Le marché de la bonne conscience dopé par les détox !

Avec l'émergence des marchés de seconde mains ou des tendances culpabilisantes et moralisatrices, on peut légitimement se poser la question suivante : le capitalisme ne serait-il pas le plus écologique et premier adepte du zéro déchets ?

 

Une question provocatrice pour essayer de donner un axe de réflexion plus apaisé sur les faux-semblants de l'économie collaborative. 

Prenons le marché de la mode : nous savons que la "fast-fashion" est l'une des plus grandes causes de pollutions (20% des rejets d'eaux usées et 10% des émissions de CO2).

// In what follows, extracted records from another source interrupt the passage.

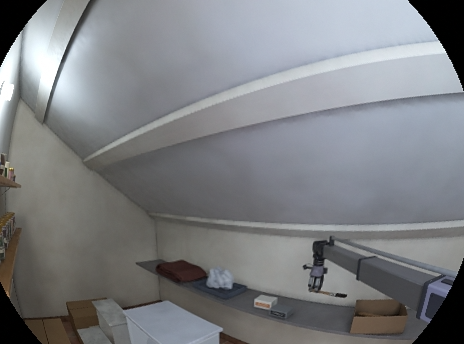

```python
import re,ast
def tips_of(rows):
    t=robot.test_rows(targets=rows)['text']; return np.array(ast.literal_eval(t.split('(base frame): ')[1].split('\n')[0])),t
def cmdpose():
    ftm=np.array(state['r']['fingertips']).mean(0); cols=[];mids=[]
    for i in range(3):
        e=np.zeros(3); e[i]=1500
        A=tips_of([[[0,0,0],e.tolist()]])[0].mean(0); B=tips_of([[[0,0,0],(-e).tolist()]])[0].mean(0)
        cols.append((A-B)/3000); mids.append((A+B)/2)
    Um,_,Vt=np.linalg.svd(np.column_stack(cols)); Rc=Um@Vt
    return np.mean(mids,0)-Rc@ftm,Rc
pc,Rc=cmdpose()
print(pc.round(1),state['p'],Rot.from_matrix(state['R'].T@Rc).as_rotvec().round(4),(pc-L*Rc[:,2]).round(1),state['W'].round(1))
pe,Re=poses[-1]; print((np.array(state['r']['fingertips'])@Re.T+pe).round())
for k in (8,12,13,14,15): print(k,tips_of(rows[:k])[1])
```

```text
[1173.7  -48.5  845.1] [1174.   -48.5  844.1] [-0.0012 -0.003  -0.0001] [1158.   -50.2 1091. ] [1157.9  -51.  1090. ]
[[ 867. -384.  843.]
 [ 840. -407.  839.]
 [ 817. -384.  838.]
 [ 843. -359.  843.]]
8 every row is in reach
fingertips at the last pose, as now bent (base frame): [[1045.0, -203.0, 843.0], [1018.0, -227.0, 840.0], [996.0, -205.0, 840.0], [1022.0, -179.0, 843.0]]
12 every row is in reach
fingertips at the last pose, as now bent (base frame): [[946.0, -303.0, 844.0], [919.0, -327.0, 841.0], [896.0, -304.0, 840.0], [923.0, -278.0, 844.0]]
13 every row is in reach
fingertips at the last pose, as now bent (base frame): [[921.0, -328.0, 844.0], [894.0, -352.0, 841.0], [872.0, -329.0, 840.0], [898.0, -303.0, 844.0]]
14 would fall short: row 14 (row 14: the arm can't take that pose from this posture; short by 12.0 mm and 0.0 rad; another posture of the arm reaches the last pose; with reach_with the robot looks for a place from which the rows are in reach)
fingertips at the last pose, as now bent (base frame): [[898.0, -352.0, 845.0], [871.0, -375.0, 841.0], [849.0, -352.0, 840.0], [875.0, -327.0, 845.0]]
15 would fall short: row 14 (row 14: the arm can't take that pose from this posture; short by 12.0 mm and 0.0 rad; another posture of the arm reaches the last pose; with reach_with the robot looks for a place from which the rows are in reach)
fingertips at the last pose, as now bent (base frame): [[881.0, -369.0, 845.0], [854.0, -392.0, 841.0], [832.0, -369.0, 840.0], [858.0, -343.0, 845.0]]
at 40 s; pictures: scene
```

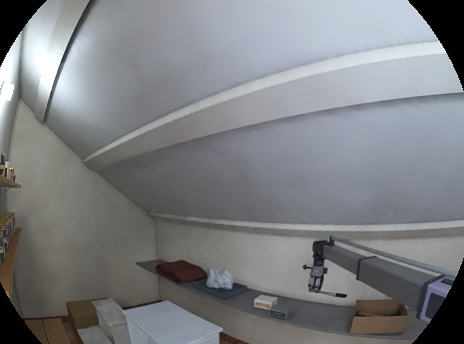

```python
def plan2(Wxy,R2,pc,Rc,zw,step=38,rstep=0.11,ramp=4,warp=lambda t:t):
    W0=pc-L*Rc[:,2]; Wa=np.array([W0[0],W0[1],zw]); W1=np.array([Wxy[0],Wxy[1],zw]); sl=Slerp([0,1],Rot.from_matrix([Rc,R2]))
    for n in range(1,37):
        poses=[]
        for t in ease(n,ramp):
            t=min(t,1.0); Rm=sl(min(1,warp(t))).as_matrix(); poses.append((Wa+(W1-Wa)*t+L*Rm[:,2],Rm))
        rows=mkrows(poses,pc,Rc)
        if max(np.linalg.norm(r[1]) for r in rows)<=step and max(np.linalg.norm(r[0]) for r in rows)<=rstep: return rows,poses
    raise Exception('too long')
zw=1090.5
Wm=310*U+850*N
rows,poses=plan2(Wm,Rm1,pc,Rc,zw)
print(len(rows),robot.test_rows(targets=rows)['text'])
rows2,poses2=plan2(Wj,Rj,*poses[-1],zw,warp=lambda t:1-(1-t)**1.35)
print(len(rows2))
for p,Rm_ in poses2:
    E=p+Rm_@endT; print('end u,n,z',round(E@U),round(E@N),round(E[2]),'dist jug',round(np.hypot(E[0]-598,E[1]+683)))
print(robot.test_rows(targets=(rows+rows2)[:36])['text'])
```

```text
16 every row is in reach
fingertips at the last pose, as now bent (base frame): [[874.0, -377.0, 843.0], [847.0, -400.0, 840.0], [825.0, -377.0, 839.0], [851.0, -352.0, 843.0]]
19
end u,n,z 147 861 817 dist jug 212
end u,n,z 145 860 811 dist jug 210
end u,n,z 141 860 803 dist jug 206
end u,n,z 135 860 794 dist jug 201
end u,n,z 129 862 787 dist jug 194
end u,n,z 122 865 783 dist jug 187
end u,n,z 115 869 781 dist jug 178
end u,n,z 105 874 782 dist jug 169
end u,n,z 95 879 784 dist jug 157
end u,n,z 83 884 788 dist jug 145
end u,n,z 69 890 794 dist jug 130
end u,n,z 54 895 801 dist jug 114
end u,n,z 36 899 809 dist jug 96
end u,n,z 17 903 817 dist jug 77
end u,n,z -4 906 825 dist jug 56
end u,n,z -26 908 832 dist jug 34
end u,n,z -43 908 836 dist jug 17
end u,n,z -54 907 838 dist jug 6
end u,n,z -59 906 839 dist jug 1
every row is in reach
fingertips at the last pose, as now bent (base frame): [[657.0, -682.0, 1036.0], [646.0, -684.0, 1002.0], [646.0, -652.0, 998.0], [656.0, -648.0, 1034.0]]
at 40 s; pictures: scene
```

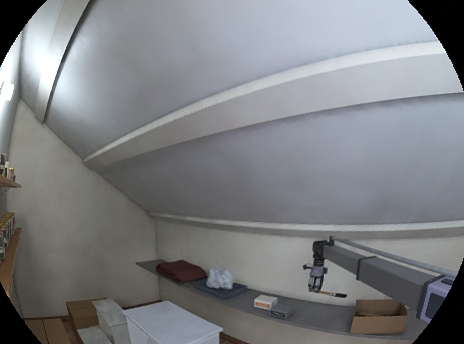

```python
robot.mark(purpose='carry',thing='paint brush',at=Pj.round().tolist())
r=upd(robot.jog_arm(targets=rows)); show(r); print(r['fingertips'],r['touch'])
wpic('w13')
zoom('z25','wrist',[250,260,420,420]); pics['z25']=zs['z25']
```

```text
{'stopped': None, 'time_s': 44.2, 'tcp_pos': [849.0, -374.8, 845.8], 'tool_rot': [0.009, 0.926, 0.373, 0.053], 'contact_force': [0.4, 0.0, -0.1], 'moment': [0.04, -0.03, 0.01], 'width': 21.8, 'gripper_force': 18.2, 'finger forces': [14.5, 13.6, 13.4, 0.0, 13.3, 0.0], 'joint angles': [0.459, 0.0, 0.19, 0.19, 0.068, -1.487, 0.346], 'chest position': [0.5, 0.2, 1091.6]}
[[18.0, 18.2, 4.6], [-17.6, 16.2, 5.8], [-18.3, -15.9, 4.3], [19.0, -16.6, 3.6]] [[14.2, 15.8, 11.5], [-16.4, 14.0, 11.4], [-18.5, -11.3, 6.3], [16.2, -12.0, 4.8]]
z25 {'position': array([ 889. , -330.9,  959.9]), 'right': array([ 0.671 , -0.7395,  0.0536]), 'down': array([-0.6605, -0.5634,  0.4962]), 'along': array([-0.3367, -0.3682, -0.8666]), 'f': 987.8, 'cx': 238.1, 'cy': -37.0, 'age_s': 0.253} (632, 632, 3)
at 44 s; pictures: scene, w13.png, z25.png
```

Certaines enseignes spécialistes de cette activité ont été des précurseurs dans la formalisation d'offres de récupération de vieux vêtements rétribués en bon d'achats ou ristournes. 

L'appli hype "Vinted" adulée par les 18/45 ans apprécie les profils hyper-connectés et utilise l'argument dans son slogan publicitaire "tu ne le portes plus, vends le". Allez faire un tour sur l'appli, vous serez sidéré par le nombre d'articles neufs issues des enseignes "pro fast-fashion"... Un autre slogan me vient spontanément à l'esprit : "Pourquoi l'as-tu acheté ?".

On nourrit le second marché après avoir gavé le marché source. C'est un double effet de consommateur, car ce second marché utilisera beaucoup de CO2 entre la consultation numérique et l'acheminement.

 

Un introduction qui ne veut pas mettre au banc des accusés le marché de la seconde main, mais plutôt entamé une réflexion qui se veut responsable dès la formalisation de l'envie et du besoin d'achat.

Ensemble réfléchissons vraiment au monde de demain, librement sans culpabilité et sans injonction.